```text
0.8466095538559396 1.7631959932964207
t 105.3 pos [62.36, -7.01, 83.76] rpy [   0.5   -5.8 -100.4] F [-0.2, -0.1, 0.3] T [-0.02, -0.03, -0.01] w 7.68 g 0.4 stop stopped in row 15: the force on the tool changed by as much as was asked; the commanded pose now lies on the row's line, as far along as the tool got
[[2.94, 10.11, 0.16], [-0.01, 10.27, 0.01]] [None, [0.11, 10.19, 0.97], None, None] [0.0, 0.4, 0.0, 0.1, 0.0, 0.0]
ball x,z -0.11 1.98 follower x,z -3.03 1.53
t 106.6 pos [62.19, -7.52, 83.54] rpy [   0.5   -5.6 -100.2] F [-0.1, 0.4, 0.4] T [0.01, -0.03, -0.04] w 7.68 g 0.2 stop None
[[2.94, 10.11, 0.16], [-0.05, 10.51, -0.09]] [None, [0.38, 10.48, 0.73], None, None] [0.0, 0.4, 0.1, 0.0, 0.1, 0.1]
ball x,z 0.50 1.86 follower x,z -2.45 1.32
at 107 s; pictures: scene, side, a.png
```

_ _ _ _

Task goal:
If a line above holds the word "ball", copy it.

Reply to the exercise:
ball x,z -0.11 1.98 follower x,z -3.03 1.53
ball x,z 0.50 1.86 follower x,z -2.45 1.32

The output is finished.